Armenia - Domestic policy

Kocharyan has called for a strong security system with an efficient and disciplined army as the best way to maintain peace in the region. His cabinet was initially composed of many professional economists as well as holdovers such as Defense Minister Vazgen Sarkisyan and National Security Minister Serzh Sarkisyan (later named head of the presidential staff). His government, however, has been roiled by several changes in the prime ministership. Kocharyan's appeals to the diaspora were reflected in his appointment of Varden Oskanyan, a former U.S. citizen, as foreign minister. He rewarded the ARF for its support by naming an ARF leader (who pledged nonpartisanship) as minister of education and culture. Kocharyan also called for the development of civil service standards to prevent nepotism in acquiring government posts. He pledged that the activities of government officials would be public and open to oversight, and that they would declare the sources and amount of their incomes to foster both democratic and noncorrupt governance. After legislative elections in May 1999, the strong showing of the Unity bloc of parties led Kocharyan to accept the bloc's co-head, former Defense Minister Sarkisyan, as the new prime minister. Sarkisyan's assassination in October 1999 (see below) led to the appointment of Aram Sarkisyan, who was, in turn, ousted by Kocharyan in May 2000.

Kocharyan has expressed his determination to turn Armenia into the leading economic power in the region. Kocharyan placed partial blame for Armenia's current economic slump on the previous government's lassitude regarding economic reforms. He has called for the development of small and medium-sized enterprises in such sectors as mining, chemicals, machine tools, and electronics. The Armenian Statistics Department reported in February 2000 that economic growth in 1999 exceeded 3%, with the best performance in industry. Inflation was about 2%. Minister of Privatization Pavel Kaltakhchan stated that the government budget had received more than expected amounts from privatization during 1999. He also reported that Armenia had privatized 1,500 large-scale enterprises and about 7,000 small enterprises over the past six years, that it planned to transfer another 500 enterprises to private ownership in 2000, including large plants and factories, and that 75% of Armenia's GDP is being produced in the private sector. Negative economic trends in 2000 flowed from policy paralysis, and a lack of investor confidence following the October 1999 government assassinations. The government, in early 2000, was forced to reduce its planned budget spending by US $32 million, and further cuts were anticipated. Kocharyan increasingly criticized Prime Minister Aram Sarkisyan as unable to exercise the budgetary and tax discipline necessary to pay government wages and pensions.
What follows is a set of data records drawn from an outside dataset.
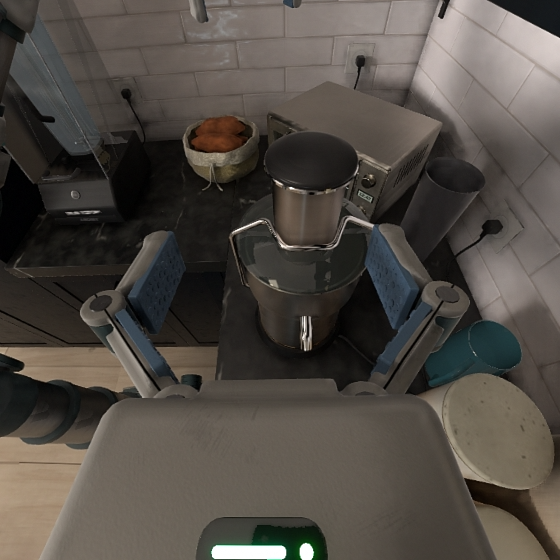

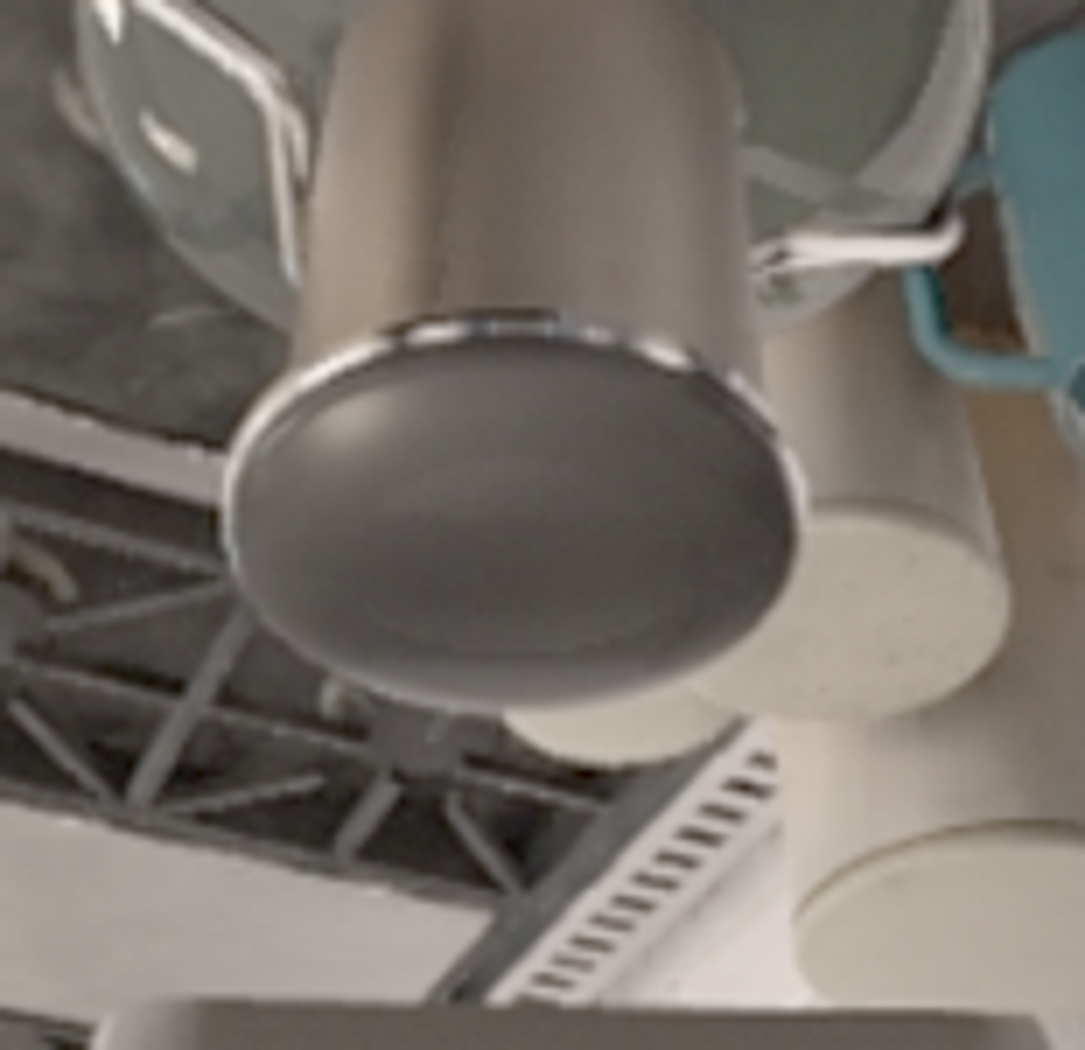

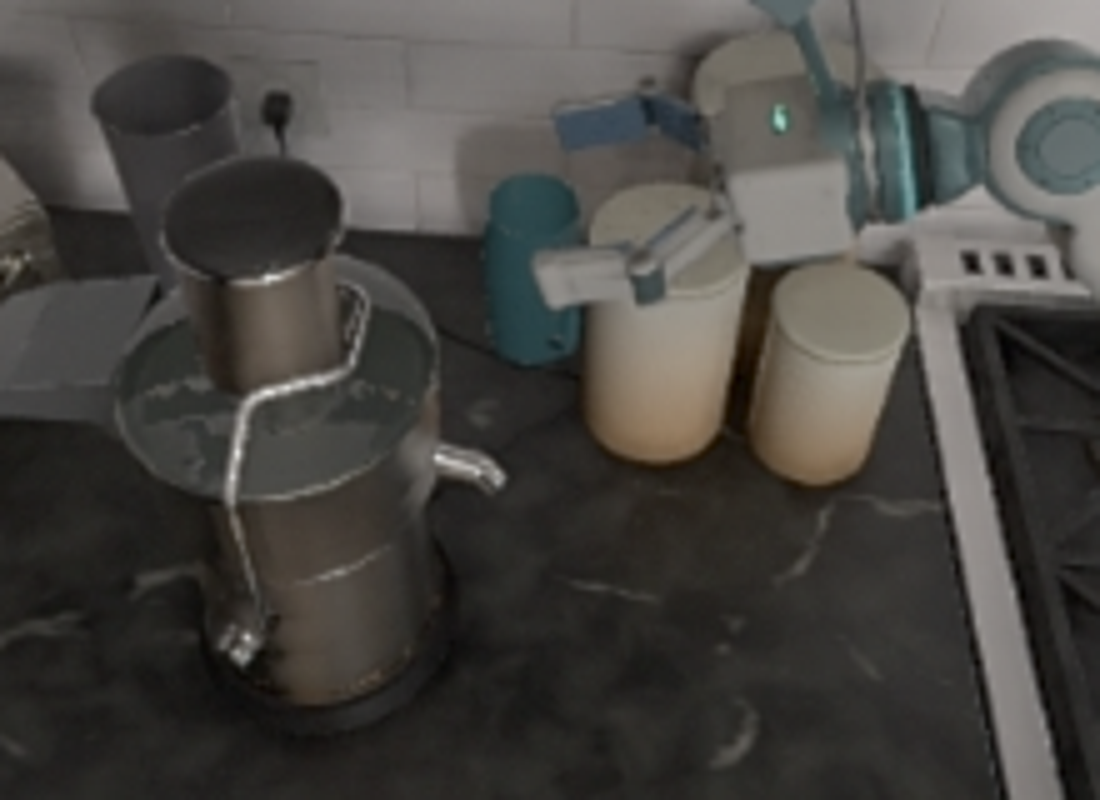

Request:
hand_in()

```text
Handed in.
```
Illustrating the ongoing challenges faced by Kocharyan, on 27 October 1999, gunmen entered the legislature and opened fire on deputies and officials, killing Sarkisyan and Demirchyan, two deputy speakers, the minister and former president of Nagorno-Karabakh, Leonard Petrosyan, and three others. The purported leader of the gunmen claimed they were targeting Sarkisyan and were launching a coup to "restore democracy" and end poverty, and took dozens hostage. President Kocharyan rushed to the legislature and helped negotiate the release of the hostages, promising the gunmen a fair trial. The killings appeared to be the product of personal and clan grievances. Abiding by the constitution, the legislature met on 2 November and appointed Armen Khachatryan as speaker (a member of the majority Unity bloc), and Kocharyan named Sarkisyan's brother Aram the new prime minister the next day, seeking to preserve political balances. Political infighting intensified. Appearing to implicate Kocharyan in the assassinations and hence force him from office, the military prosecutor investigating the assassinations (and linked to the Unity bloc) detained a presidential aide, who was released by court order in April. The Unity and Stability factions in the legislature also threatened to impeach Kocharyan in April 2000. Seeking to combat these challenges to his power, Kocharyan in May 2000 fired his prime minister and defense minister. In a national address on 3 May 2000, Kocharyan explained the firing by stating that the "constitution demands close work between the government and the president....Political games have become a way of life within the executive while at the same time the economic problems are snowballing."

Continuing his efforts to build a stable and united Armenia, Kocharyan emphasized that the central and regional governments must work together in 2002. He reinforced the central government's intentions to provide funding and services to the regions, but asked the regions for assurances that they will meet their financial obligations to the state treasury.